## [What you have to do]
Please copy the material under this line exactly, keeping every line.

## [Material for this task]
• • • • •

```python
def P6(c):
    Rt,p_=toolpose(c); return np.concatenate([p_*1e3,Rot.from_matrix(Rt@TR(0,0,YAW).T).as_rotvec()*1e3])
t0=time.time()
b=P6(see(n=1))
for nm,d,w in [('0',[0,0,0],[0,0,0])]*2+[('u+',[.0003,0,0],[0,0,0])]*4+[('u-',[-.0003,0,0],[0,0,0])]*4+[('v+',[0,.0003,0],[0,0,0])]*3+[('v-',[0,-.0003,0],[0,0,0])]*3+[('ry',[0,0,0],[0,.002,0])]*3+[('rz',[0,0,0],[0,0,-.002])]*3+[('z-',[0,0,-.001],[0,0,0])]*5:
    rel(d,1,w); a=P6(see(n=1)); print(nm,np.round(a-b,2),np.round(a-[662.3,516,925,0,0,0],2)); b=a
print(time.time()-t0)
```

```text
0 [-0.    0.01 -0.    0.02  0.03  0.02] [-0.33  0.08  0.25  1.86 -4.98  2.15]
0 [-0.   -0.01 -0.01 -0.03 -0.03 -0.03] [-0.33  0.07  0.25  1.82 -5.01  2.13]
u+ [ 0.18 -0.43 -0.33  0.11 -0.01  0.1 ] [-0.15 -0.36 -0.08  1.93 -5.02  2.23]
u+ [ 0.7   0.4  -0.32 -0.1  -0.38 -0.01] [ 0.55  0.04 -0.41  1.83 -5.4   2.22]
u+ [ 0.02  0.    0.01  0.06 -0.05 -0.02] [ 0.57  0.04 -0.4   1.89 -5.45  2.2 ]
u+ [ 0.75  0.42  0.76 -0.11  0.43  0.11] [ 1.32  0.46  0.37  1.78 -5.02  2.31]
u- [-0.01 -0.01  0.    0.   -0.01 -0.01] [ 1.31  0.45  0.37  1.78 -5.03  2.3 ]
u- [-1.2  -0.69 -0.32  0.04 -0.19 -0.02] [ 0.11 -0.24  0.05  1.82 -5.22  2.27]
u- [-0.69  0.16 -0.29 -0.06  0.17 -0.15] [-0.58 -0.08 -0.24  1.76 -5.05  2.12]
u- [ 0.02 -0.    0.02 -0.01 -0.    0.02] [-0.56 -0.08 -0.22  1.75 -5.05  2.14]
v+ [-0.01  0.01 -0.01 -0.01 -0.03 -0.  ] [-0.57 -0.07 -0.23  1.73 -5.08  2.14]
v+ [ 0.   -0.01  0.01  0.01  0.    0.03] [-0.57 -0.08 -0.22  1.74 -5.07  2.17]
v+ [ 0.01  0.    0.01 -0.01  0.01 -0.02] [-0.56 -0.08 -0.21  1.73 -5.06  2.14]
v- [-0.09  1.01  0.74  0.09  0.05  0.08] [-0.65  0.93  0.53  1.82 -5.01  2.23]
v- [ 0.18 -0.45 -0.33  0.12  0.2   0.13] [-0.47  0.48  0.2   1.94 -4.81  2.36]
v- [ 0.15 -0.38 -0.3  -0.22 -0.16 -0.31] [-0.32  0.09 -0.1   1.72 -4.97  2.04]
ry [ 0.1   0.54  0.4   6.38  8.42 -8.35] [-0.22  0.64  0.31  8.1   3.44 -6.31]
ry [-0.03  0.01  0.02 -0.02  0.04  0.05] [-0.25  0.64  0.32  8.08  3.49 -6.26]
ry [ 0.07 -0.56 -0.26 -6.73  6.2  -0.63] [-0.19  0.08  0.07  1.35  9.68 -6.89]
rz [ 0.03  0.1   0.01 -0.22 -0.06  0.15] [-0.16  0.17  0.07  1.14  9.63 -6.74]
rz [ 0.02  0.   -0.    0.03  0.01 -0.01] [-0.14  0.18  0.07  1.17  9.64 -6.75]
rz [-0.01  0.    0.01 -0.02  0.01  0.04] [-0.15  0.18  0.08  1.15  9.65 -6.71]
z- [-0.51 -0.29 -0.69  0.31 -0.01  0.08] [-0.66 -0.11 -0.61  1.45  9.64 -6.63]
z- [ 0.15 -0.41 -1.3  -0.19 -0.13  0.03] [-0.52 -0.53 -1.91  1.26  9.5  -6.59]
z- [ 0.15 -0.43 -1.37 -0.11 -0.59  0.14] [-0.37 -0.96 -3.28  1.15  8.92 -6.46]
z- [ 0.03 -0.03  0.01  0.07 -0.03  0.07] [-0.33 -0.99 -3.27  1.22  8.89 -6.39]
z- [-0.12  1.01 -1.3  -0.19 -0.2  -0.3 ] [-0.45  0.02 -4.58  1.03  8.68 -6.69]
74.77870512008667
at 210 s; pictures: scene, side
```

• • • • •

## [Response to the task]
```python
def P6(c):
    Rt,p_=toolpose(c); return np.concatenate([p_*1e3,Rot.from_matrix(Rt@TR(0,0,YAW).T).as_rotvec()*1e3])
t0=time.time()
b=P6(see(n=1))
for nm,d,w in [('0',[0,0,0],[0,0,0])]*2+[('u+',[.0003,0,0],[0,0,0])]*4+[('u-',[-.0003,0,0],[0,0,0])]*4+[('v+',[0,.0003,0],[0,0,0])]*3+[('v-',[0,-.0003,0],[0,0,0])]*3+[('ry',[0,0,0],[0,.002,0])]*3+[('rz',[0,0,0],[0,0,-.002])]*3+[('z-',[0,0,-.001],[0,0,0])]*5:
    rel(d,1,w); a=P6(see(n=1)); print(nm,np.round(a-b,2),np.round(a-[662.3,516,925,0,0,0],2)); b=a
print(time.time()-t0)
```

```text
0 [-0.    0.01 -0.    0.02  0.03  0.02] [-0.33  0.08  0.25  1.86 -4.98  2.15]
0 [-0.   -0.01 -0.01 -0.03 -0.03 -0.03] [-0.33  0.07  0.25  1.82 -5.01  2.13]
u+ [ 0.18 -0.43 -0.33  0.11 -0.01  0.1 ] [-0.15 -0.36 -0.08  1.93 -5.02  2.23]
u+ [ 0.7   0.4  -0.32 -0.1  -0.38 -0.01] [ 0.55  0.04 -0.41  1.83 -5.4   2.22]
u+ [ 0.02  0.    0.01  0.06 -0.05 -0.02] [ 0.57  0.04 -0.4   1.89 -5.45  2.2 ]
u+ [ 0.75  0.42  0.76 -0.11  0.43  0.11] [ 1.32  0.46  0.37  1.78 -5.02  2.31]
u- [-0.01 -0.01  0.    0.   -0.01 -0.01] [ 1.31  0.45  0.37  1.78 -5.03  2.3 ]
u- [-1.2  -0.69 -0.32  0.04 -0.19 -0.02] [ 0.11 -0.24  0.05  1.82 -5.22  2.27]
u- [-0.69  0.16 -0.29 -0.06  0.17 -0.15] [-0.58 -0.08 -0.24  1.76 -5.05  2.12]
u- [ 0.02 -0.    0.02 -0.01 -0.    0.02] [-0.56 -0.08 -0.22  1.75 -5.05  2.14]
v+ [-0.01  0.01 -0.01 -0.01 -0.03 -0.  ] [-0.57 -0.07 -0.23  1.73 -5.08  2.14]
v+ [ 0.   -0.01  0.01  0.01  0.    0.03] [-0.57 -0.08 -0.22  1.74 -5.07  2.17]
v+ [ 0.01  0.    0.01 -0.01  0.01 -0.02] [-0.56 -0.08 -0.21  1.73 -5.06  2.14]
v- [-0.09  1.01  0.74  0.09  0.05  0.08] [-0.65  0.93  0.53  1.82 -5.01  2.23]
v- [ 0.18 -0.45 -0.33  0.12  0.2   0.13] [-0.47  0.48  0.2   1.94 -4.81  2.36]
v- [ 0.15 -0.38 -0.3  -0.22 -0.16 -0.31] [-0.32  0.09 -0.1   1.72 -4.97  2.04]
ry [ 0.1   0.54  0.4   6.38  8.42 -8.35] [-0.22  0.64  0.31  8.1   3.44 -6.31]
ry [-0.03  0.01  0.02 -0.02  0.04  0.05] [-0.25  0.64  0.32  8.08  3.49 -6.26]
ry [ 0.07 -0.56 -0.26 -6.73  6.2  -0.63] [-0.19  0.08  0.07  1.35  9.68 -6.89]
rz [ 0.03  0.1   0.01 -0.22 -0.06  0.15] [-0.16  0.17  0.07  1.14  9.63 -6.74]
rz [ 0.02  0.   -0.    0.03  0.01 -0.01] [-0.14  0.18  0.07  1.17  9.64 -6.75]
rz [-0.01  0.    0.01 -0.02  0.01  0.04] [-0.15  0.18  0.08  1.15  9.65 -6.71]
z- [-0.51 -0.29 -0.69  0.31 -0.01  0.08] [-0.66 -0.11 -0.61  1.45  9.64 -6.63]
z- [ 0.15 -0.41 -1.3  -0.19 -0.13  0.03] [-0.52 -0.53 -1.91  1.26  9.5  -6.59]
z- [ 0.15 -0.43 -1.37 -0.11 -0.59  0.14] [-0.37 -0.96 -3.28  1.15  8.92 -6.46]
z- [ 0.03 -0.03  0.01  0.07 -0.03  0.07] [-0.33 -0.99 -3.27  1.22  8.89 -6.39]
z- [-0.12  1.01 -1.3  -0.19 -0.2  -0.3 ] [-0.45  0.02 -4.58  1.03  8.68 -6.69]
74.77870512008667
at 210 s; pictures: scene, side
```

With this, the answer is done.